裴旻略作沉吟道:“我很欣赏你的才华,能得你这样优秀的将军效力,于我而言也是一种荣幸。只是我想知道,为何这般突然?你在北庭过的不顺心?”

高仙芝沉默了半晌道:“并非不顺心,只是有些不如意。”

他有些难以启齿,不知如何开口。

裴旻笑道:“无妨,这里只有你我二人,没有什么不好说的。”顿了顿,见高仙芝还是有些为难,猜测道:“是因为盖节度使?”

高仙芝点了点头,道:“国公明见!确实是因为盖节度使。并非是在下这个做下属的对上司不满,只是很遗憾,而今的节度使早非当年。

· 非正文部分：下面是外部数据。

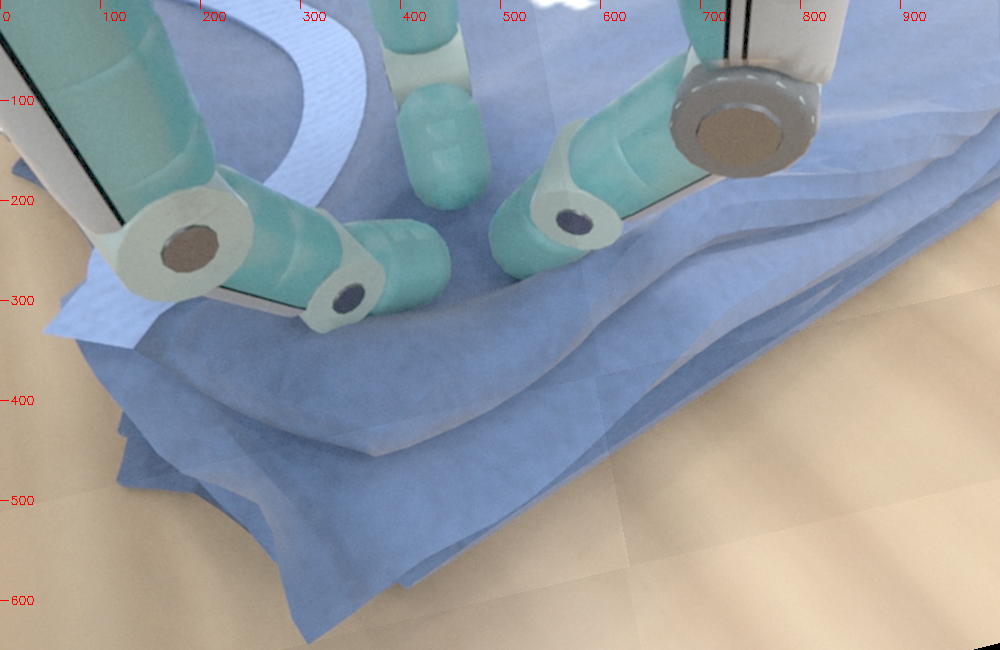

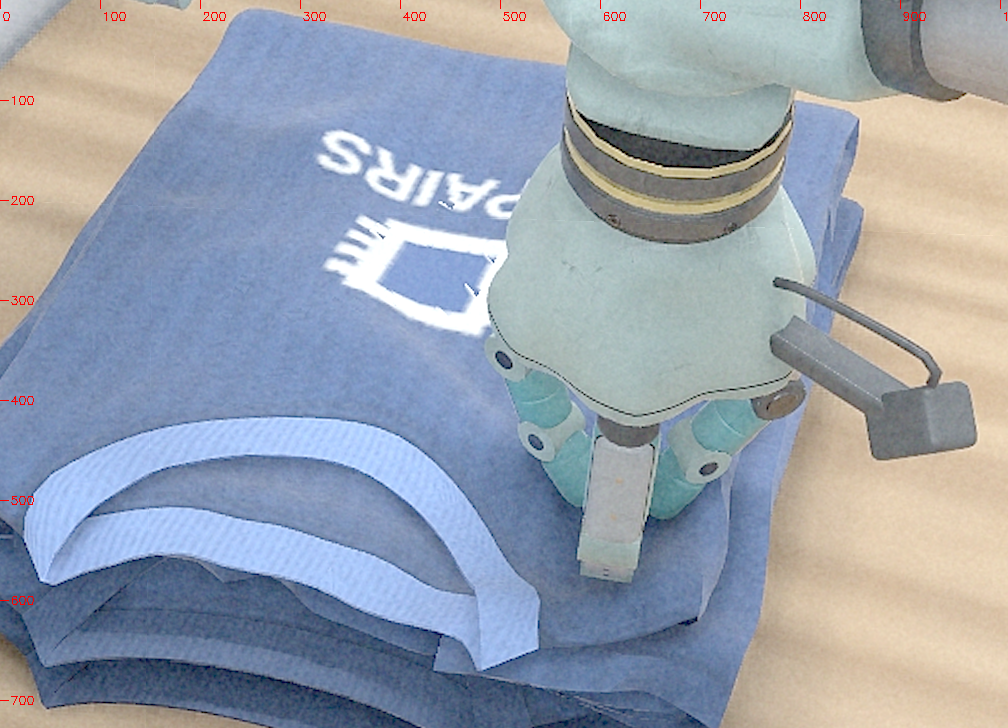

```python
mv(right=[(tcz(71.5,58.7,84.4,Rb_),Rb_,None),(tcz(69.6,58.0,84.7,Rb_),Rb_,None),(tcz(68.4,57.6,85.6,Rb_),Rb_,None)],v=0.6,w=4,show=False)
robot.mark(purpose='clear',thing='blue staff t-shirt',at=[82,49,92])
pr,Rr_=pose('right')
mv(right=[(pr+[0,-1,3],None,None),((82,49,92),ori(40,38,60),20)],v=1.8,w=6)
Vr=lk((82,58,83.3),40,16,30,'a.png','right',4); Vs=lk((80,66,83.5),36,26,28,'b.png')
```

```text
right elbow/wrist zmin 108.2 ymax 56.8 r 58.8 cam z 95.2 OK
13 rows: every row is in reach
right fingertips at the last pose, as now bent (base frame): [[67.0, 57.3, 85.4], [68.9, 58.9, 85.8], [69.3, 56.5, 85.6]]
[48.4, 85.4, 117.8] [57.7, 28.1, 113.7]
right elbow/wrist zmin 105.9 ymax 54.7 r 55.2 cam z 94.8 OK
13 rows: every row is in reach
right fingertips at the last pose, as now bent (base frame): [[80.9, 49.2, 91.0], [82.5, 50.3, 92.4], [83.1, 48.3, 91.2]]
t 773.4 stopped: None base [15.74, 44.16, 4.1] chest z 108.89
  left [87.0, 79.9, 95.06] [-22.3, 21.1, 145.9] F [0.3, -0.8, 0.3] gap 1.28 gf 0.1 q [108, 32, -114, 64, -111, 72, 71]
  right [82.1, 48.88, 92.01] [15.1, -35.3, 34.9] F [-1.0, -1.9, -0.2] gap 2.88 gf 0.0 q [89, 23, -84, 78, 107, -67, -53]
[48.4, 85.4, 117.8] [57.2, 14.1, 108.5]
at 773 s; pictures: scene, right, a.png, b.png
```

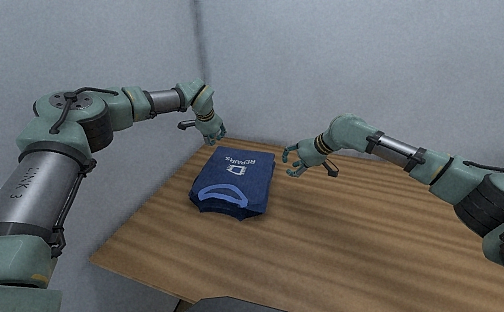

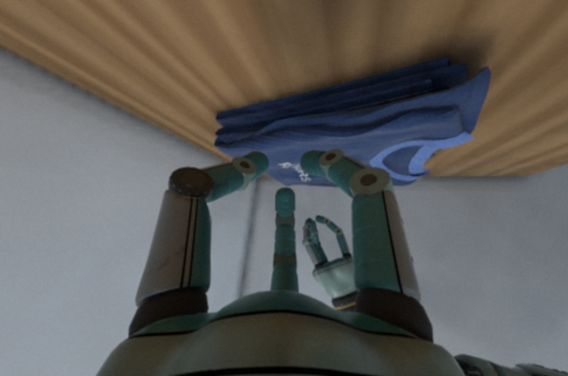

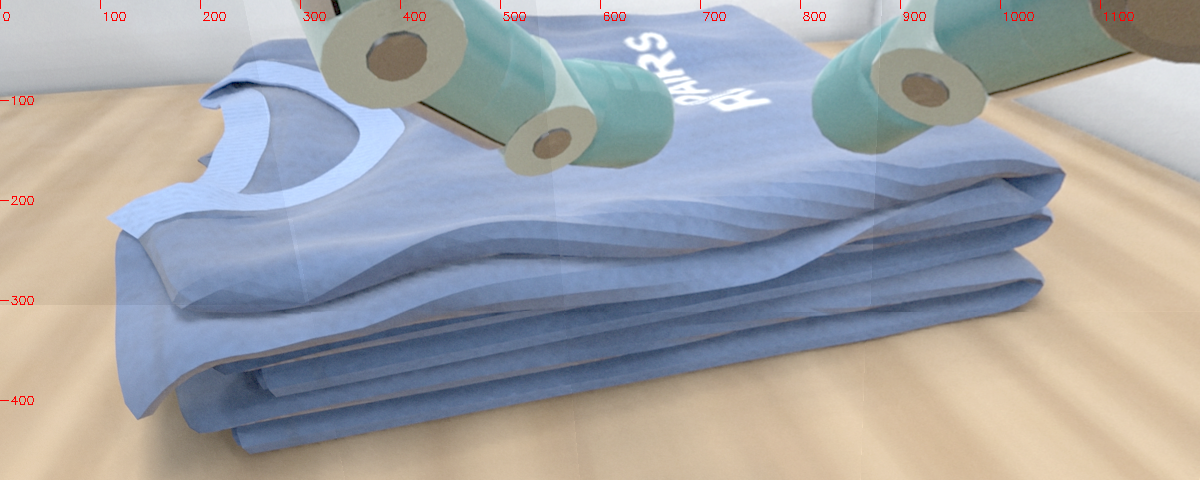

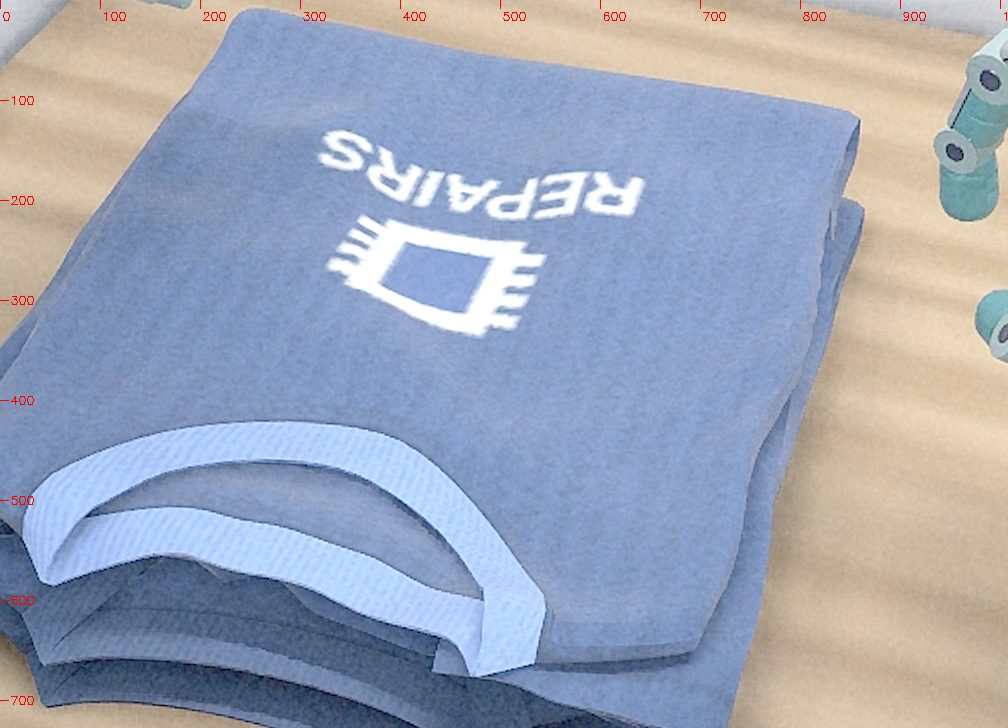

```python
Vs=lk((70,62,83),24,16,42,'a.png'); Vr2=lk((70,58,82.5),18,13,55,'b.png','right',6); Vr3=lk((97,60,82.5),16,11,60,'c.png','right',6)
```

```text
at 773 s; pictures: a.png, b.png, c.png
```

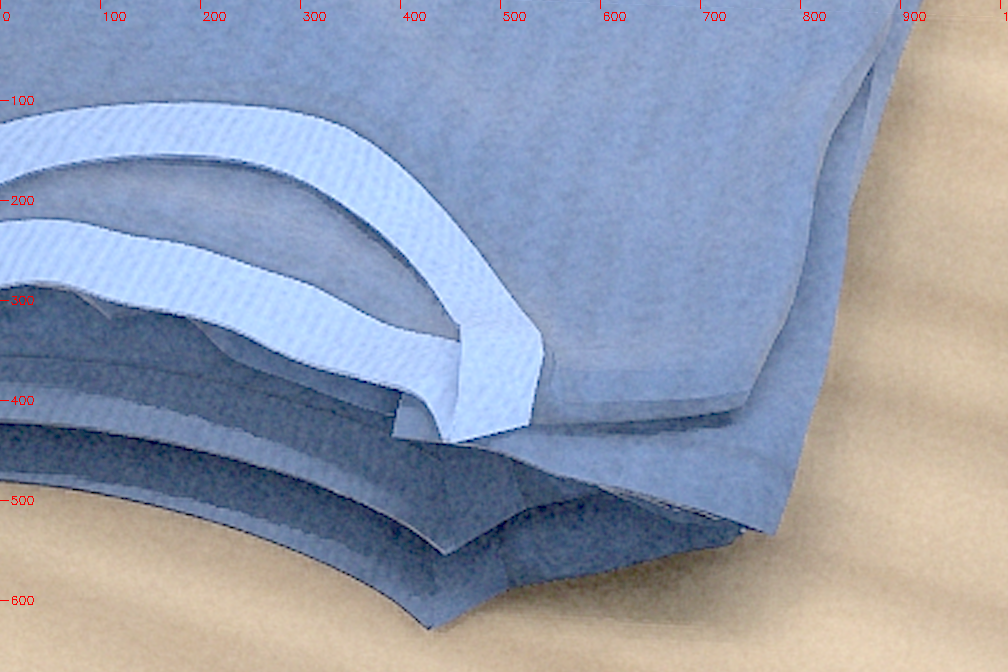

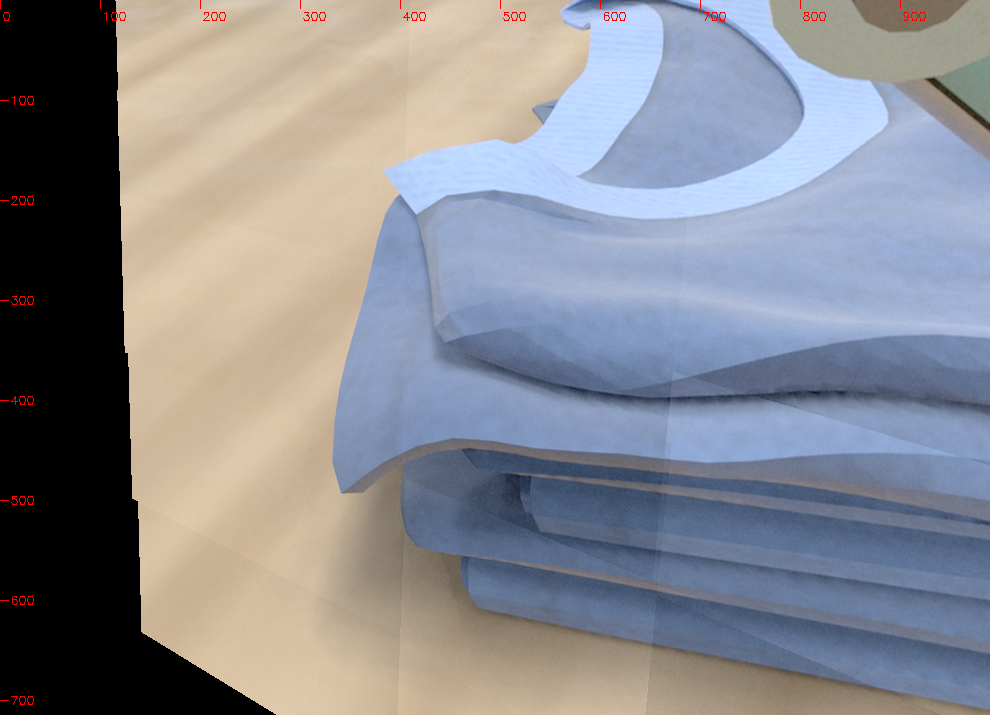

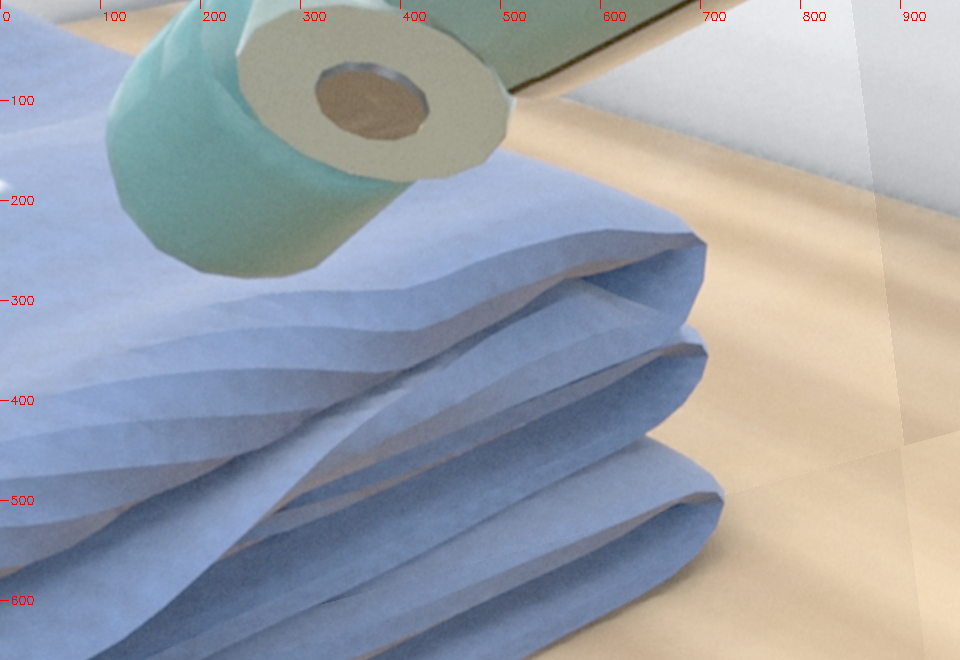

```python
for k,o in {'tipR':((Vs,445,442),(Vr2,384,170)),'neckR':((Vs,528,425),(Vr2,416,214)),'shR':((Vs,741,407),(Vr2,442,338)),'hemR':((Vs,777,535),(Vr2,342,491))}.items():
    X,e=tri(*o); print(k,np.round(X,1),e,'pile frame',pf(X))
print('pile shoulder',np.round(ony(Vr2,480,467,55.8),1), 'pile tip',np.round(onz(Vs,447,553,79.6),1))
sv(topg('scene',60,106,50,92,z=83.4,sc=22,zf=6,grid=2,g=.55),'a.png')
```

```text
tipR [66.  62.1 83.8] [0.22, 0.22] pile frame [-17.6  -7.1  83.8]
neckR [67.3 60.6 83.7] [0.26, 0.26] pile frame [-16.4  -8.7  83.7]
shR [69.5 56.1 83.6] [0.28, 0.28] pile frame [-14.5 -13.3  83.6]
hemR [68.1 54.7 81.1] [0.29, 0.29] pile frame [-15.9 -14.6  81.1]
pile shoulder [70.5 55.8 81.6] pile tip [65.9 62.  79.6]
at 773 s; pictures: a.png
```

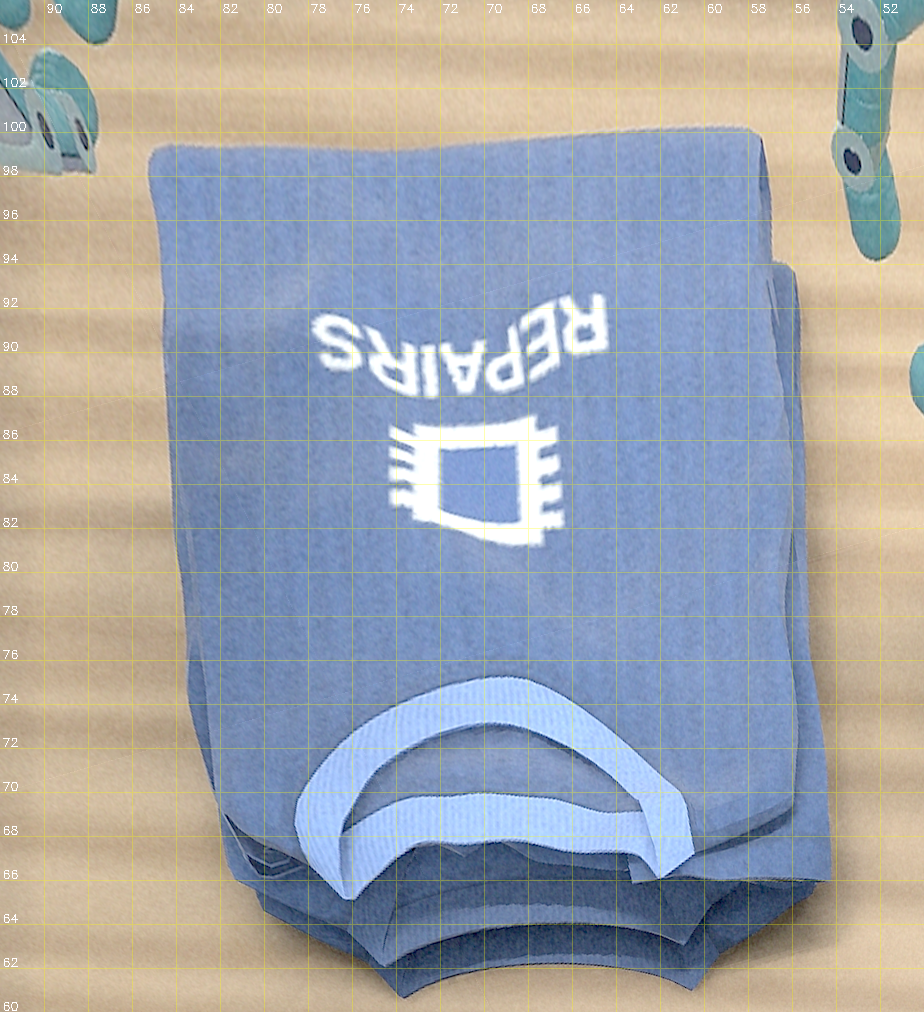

当年节度使还不是节度使的时候豪情仗义,勇往无惧,每战必前,功勋彪炳,令人由衷钦佩。可自他身居高位之后,却有些知足享乐,无进取之心,豪情不在。突骑施入侵之际,末将多次提议或是南下支援为安西分担压力,或是直接出兵突骑施,迫使他们分兵。可节度使却说他的要务是守卫北庭,不便轻易动兵。实在令人有些失望……”

裴旻看着低着脑袋的高仙芝,目光如炬,心底暗叹:高仙芝,果然是高仙芝,有着非凡的干略之余,也有超凡的雄心壮志。

只是这种雄心壮志既是动力,也是无形的危害。

裴旻对于名将的事迹非常清楚,高仙芝纵横边疆为大唐立下了赫赫功绩,确实值得称道。

然而随着地位越高,雄心壮志无法压制,就成了负面的情绪。

石国地处丝绸之路,农业发达,居民善于经商,可谓富甲西方。

高仙芝垂涎于石国的财富,想要掠为己有。天宝九年,高仙芝诬告石国王“无蕃臣礼”,领兵前去讨伐。

其实石国对大唐极为恭敬的,一直将唐朝视为宗主国,朝贡不断。

高仙芝却因身为西域的王中王,为了一己私利,强行攻打石国,纵兵杀掠,甚至连老弱病残都不肯放过,引起当地民众的反抗。

高仙芝更是大势镇压,令得先辈在西域的努力,化为虚无,使唐朝在西域的威望大大下降。

高仙芝却有大功,但亦有大过。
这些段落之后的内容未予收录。